Pero es preciso ir más allá de la incomodidad y del escándalo (somos una sociedad que chapotea en la indignación moral más inane con excesiva facilidad…). Hay que reflexionar.
Dos son, en este sentido, las cuestiones que podrían abordarse al respecto (aunque solamente de una me ocuparé ahora, debiendo esperar la otra para mejor ocasión): de una parte, la muy discutible política criminal en relación con la sexualidad de los menores que se ha impuesto en nuestro ordenamiento jurídico, sin que una reflexión racional seria haya sido desarrollada al respecto; de otra, la forma en la que el sistema penal actúa, integrándose con otros mecanismos de control social, cumpliendo funciones de preservación de la dominación.
Hablando ahora únicamente de esta última cuestión, quiero señalar, en contra de la opinión hoy más habitual entre los juristas, la importancia que posee una visión integrada del sistema penal en el marco del conjunto de dispositivos (en el estricto sentido que al término le otorgó Michel Foucault) de control social.

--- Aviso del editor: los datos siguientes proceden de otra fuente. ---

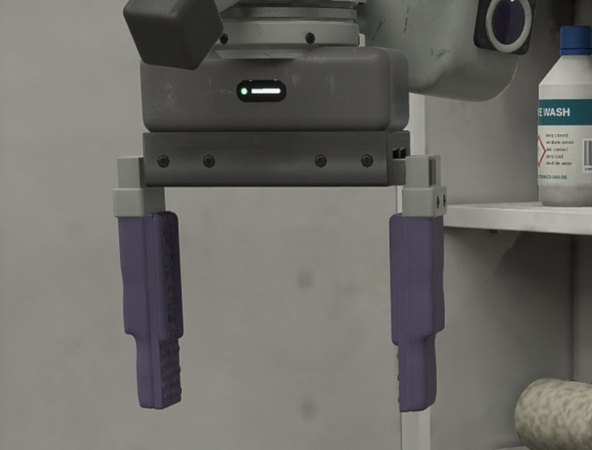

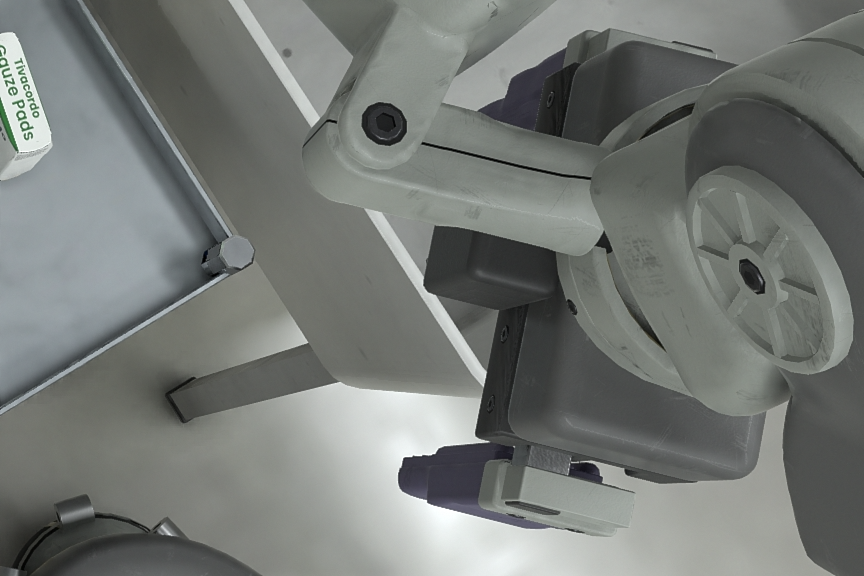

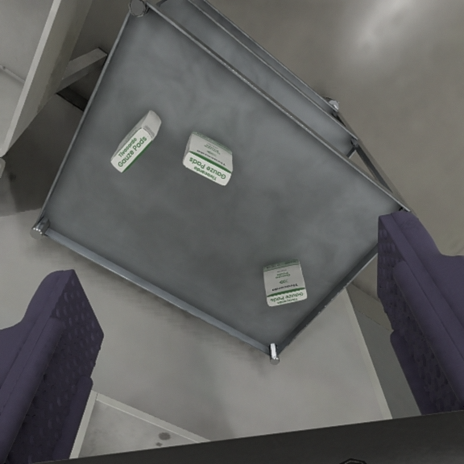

En efecto, a cualquiera que conozca las políticas criminales contemporáneas (aunque, de hecho, apenas se trata de una novedad en los hechos –más bien, de un olvido reciente de los teóricos) le resultará obvio que una parte muy significativa –acaso, muchas veces, la mayor- de la funcionalidad social del dispositivo penal no estriba principalmente en su objetivo teórico, la punición. Antes al contrario, es posible hallar numerosas ocasiones en las que otras funciones (de control social) mucho más importantes están siendo cumplidas por dicho dispositivo: autorizar la violencia policial, por ejemplo; la manipulación mediática y la propaganda; el uso y abuso de las medidas cautelares propias del proceso penal; o, en fin, como en el caso que nos ocupa, las prácticas de poder de los servicios sociales.
Pondré tan sólo un par de ejemplos obvios: la incriminación de la conducta de usurpación no violenta de inmuebles, dirigida contra el movimiento de ocupación de viviendas, tiene más que ver con cubrir la acción policial que con la trascendencia de la pena que puede imponerse; y otro tanto ocurre, por ejemplo, en el caso del delito de posesión de pornografía infantil, más dirigido a justificar razzias policiales con finalidad propagandística y la consiguiente propaganda mediática estigmatizadora de individuos y generadora de nuevos pánicos morales. O, de otro modo, en las interpretaciones judiciales extensivas de los delitos de integración y colaboración con banda armada, claramente al servicio de un programa de “normalización política” de la Comunidad Autónoma Vasca (en franca contradicción con el derecho fundamental a la participación política, por no hablar de las libertades de pensamiento, expresión y asociación).
La pregunta, claro está, surge por sí misma: ¿constituyen estas políticas criminales (de -podríamos denominar- punición indirecta) en algún caso políticas racionales desde el punto de vista de los fines legítimos para un Derecho Penal progresista? A mí, ahora, no se me alcanza ninguna hipótesis en la que ello pudiera ocurrir (por lo que tiendo a descalificar en bloque tales políticas criminales como políticas del poder, represivas, reaccionarias).
Admito, no obstante, mi falta de reflexión suficiente, por lo que estoy más que dispuesto a reevaluar mi posición.